Do dziś Arabowie używają perfum w postaci olejku na skórę. Kobiety nanoszą olejek od stóp do góry, mieszając różne zapachy. Mają inne zapachy do różnych miejsc na ciele, nawet do miejsc intymnych. Tworzą nimi jedną kompozycję, po czym zakładają ubrania, które są wyperfumowane dymem – bo w garderobach stoją kadzielnice. Dopiero po wierzchu psikają się perfumami. Alkoholu ze względów religijnych na skórę nie przyjmują. Mądre są te względy religijne, bo przy ich klimacie, używanie perfum z alkoholem na skórę skutkowałoby poparzeniami i przebarwieniami. Zapach jest tak nieodłączną częścią kultury arabskiej, że nawet każde miejsce, każdy hotel ma swój indywidualny zapach. Mężczyźni w swoich kandorach mają kieszeń i tam zawsze noszą przy sobie 100 ml perfum. Cały czas się dopsikują.  
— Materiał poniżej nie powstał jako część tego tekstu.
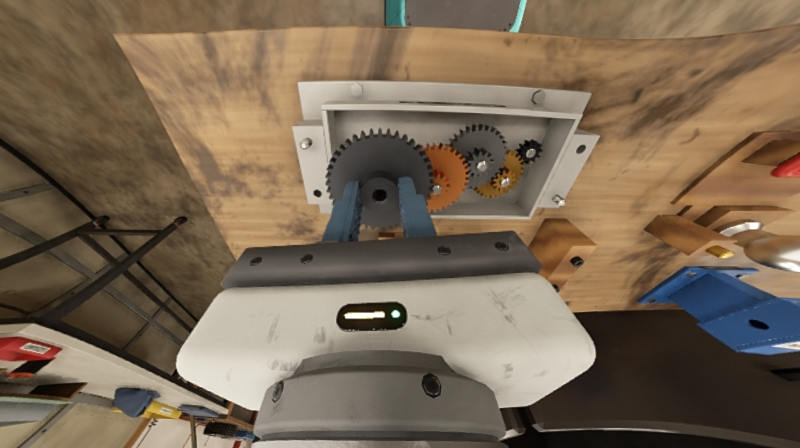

Poza tym oni wszyscy wyglądają jak modele z pierwszych stron gazet: mają idealnie przystrzyżone brody, włosy nasmarowane olejkami, na stopach widoczny pedicure. Zresztą kobiety także. Pod abajami, które traktują jak płaszcz, mają strój dla rodziny i przyjaciół. Gdy byłam w Arabii Saudyjskiej, kobiety zaprosiły nas do swojego pałacu na przyjęcie. Oczywiście tylko dla kobiet.  Abaje zostawiały w szatni, a wtedy oczom ukazywały się blond włosy, zrobione usta, zrobione piersi, botoksy, niesamowita biżuteria. Wyglądały jak Housewives of Beverly Hills.  
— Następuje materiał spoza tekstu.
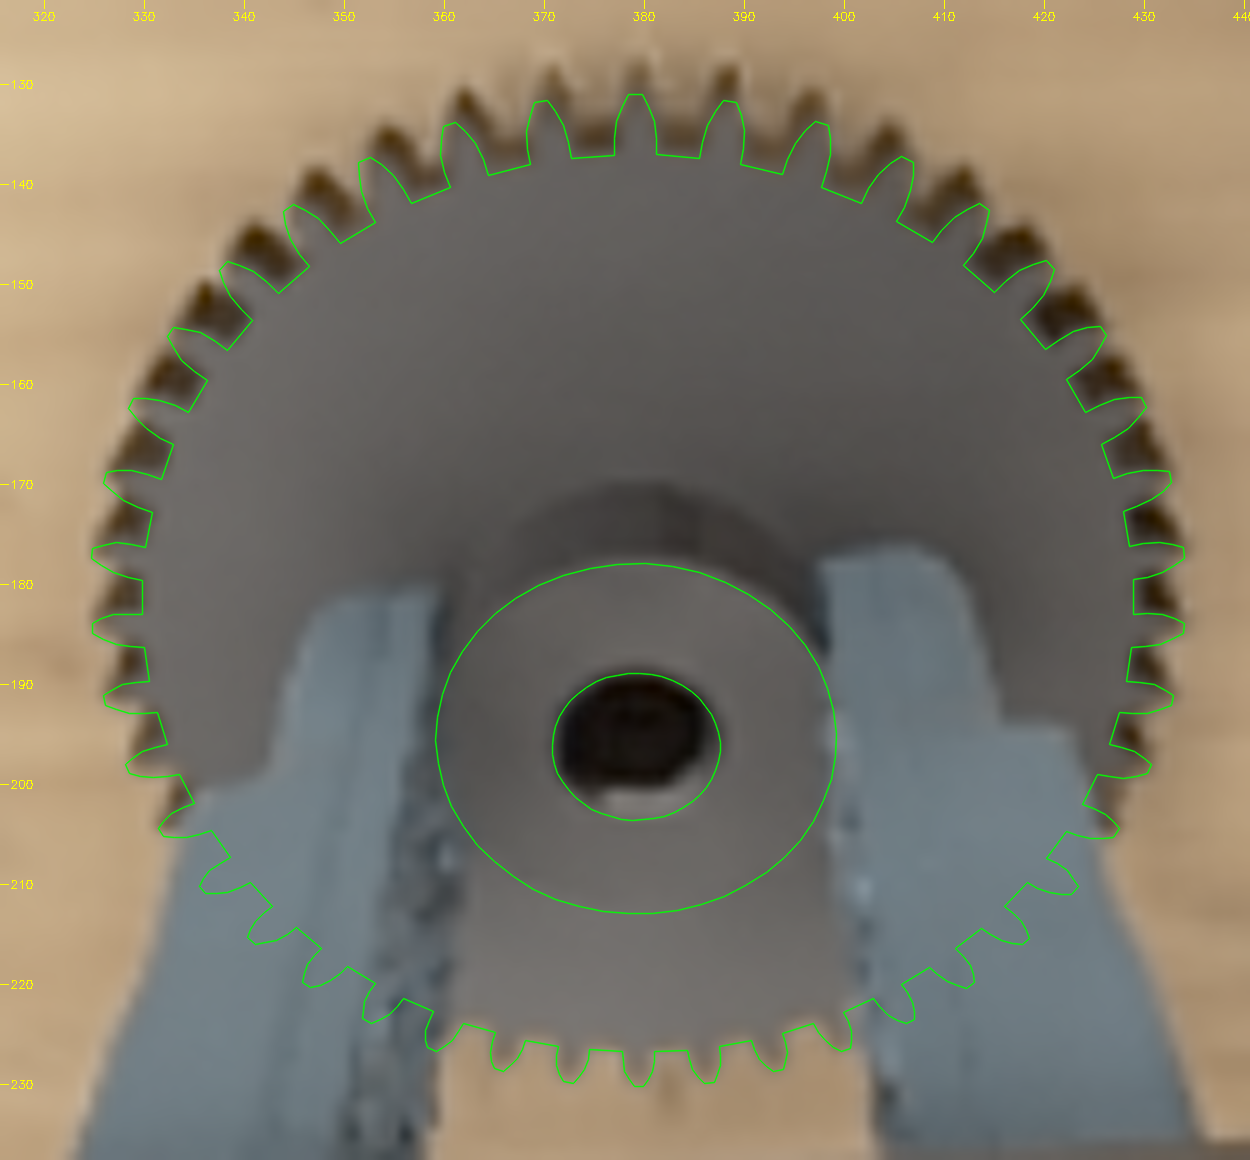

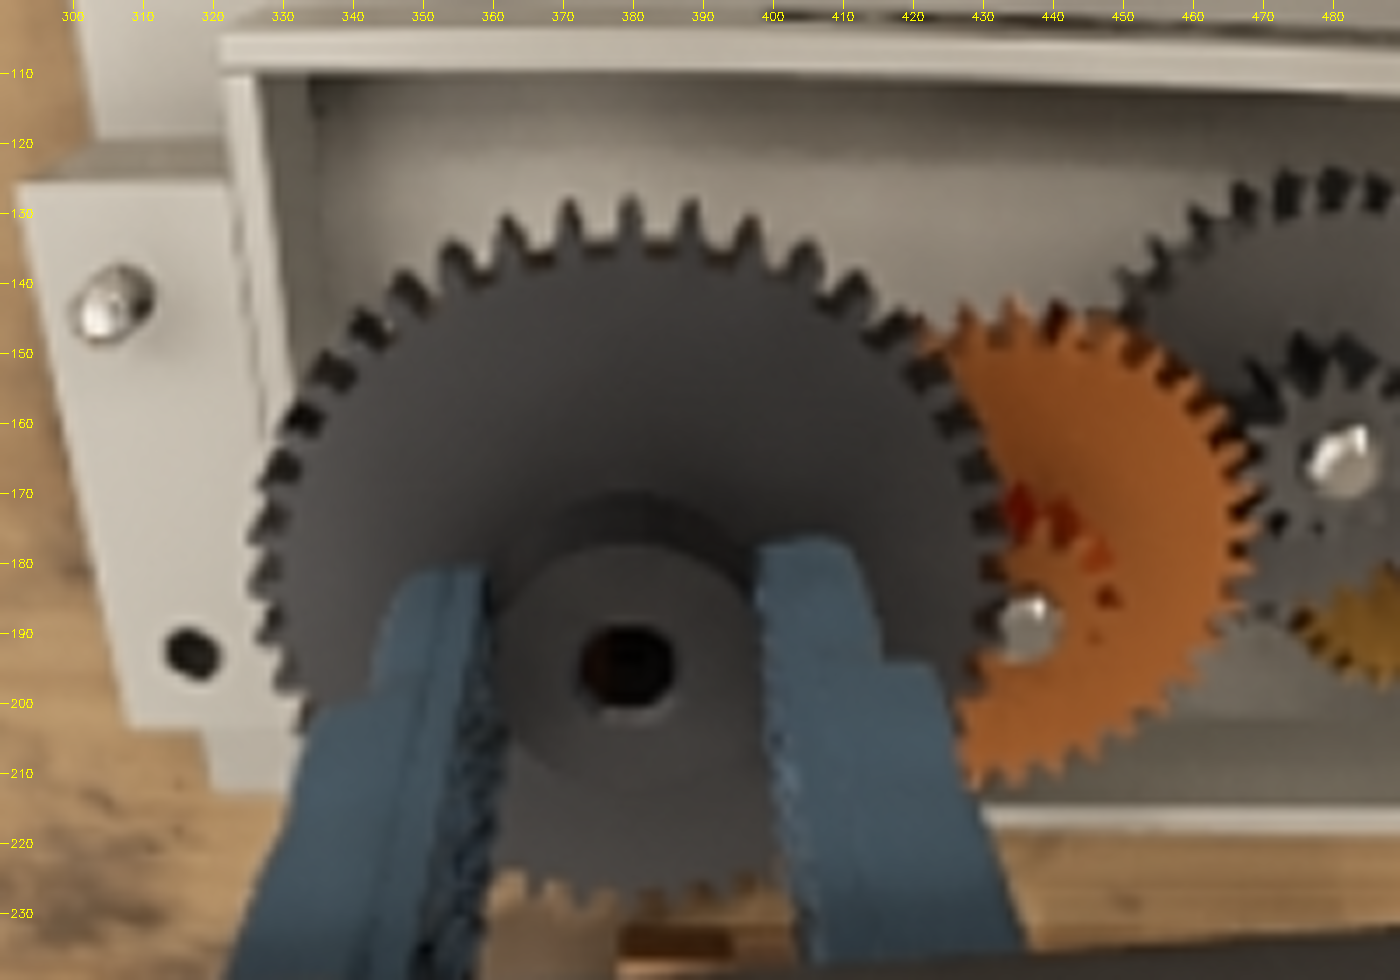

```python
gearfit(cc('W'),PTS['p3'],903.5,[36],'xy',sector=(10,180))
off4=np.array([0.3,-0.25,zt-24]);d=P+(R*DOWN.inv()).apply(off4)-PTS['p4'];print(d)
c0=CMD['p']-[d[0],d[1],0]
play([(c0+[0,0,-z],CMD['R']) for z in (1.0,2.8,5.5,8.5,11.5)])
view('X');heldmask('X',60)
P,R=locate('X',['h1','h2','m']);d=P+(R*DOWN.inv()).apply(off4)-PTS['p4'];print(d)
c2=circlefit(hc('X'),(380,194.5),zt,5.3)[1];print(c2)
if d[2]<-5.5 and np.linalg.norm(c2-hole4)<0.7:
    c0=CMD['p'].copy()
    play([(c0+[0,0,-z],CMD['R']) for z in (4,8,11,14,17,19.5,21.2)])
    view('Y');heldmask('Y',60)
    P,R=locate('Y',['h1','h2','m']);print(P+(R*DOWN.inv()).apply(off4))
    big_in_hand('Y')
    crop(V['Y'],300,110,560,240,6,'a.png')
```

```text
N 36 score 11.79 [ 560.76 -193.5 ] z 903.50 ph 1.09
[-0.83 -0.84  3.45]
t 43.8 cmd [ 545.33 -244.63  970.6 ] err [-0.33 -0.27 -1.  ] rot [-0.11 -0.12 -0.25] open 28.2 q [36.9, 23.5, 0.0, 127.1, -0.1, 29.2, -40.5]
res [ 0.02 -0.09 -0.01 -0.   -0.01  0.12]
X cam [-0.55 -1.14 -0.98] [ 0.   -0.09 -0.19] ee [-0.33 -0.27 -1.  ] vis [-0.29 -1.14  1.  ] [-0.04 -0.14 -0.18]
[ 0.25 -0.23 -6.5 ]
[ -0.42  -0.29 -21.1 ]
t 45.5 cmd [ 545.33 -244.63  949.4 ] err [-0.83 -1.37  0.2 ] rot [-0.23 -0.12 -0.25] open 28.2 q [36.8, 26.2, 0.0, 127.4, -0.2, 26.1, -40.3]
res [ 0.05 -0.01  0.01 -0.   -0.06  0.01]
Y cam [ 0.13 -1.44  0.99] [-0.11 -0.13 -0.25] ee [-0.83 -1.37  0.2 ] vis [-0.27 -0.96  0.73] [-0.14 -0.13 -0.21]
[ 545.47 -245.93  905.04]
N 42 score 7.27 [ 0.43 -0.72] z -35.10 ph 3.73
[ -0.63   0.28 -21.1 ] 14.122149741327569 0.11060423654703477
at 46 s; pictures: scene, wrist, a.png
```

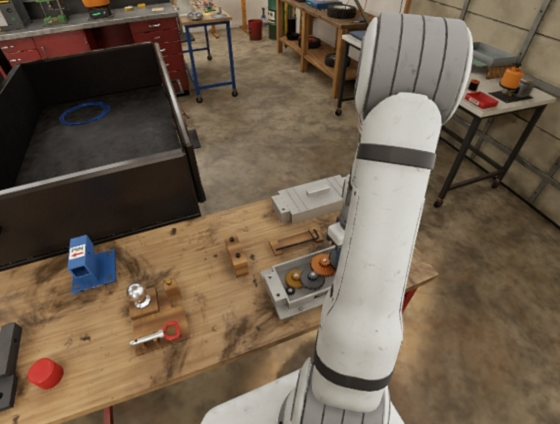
Zobacz wideo Jak dobierać perfumy, żeby uwodzić?

W Polsce jest ten stereotyp, że arabskie perfumy są ciężkie i bardzo intensywne. Jak przekonała pani do nich klientów? 
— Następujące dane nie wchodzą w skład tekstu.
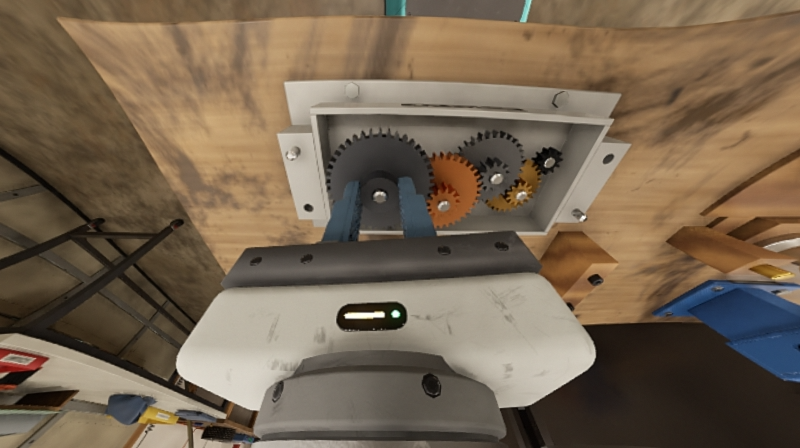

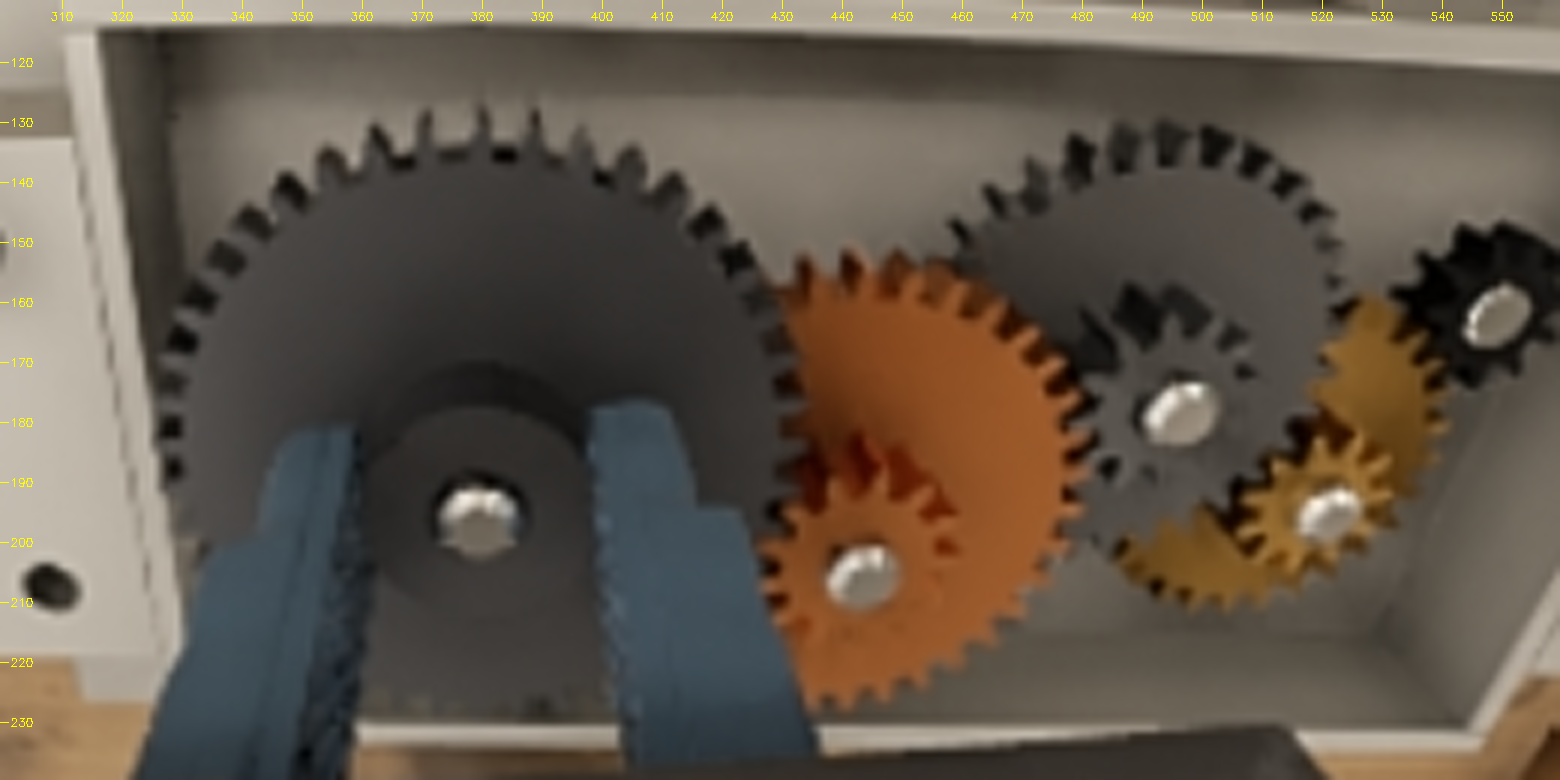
Klienci, którzy pojawiają się w sklepie mówią często: "Ja wiem, że to są ciężkie śmierdziochy". To jest zupełnie nieprawda. Perfumy arabskie mają absolutnie pełne spektrum od bardzo ulotnych, lekkich wodnych, przez skórzane, przyprawowe, pudrowe i na końcu są oudy, które są ciężkimi perfumami. W moim butiku na ulicy Mokotowskiej, najważniejsza jest dla mnie rozmowa z klientem. Mogę mu wszystko opowiedzieć i wytłumaczyć, rozwiać wątpliwości i zachwycić. W moim odczuciu najbardziej autentyczną rekomendacją jest rekomendacja przyjaciela. Siła marketingu szeptanego jest ogromna, choć przy wszystkich dostępnych teraz narzędziach została trochę zapomniana. Są też klientki, które kupują perfumy u mnie od lat i mówią: "Wszyscy pytają, czym tak pachnę, ale w życiu nie powiem, gdzie kupiłam" i takiego podejścia nie popieram. 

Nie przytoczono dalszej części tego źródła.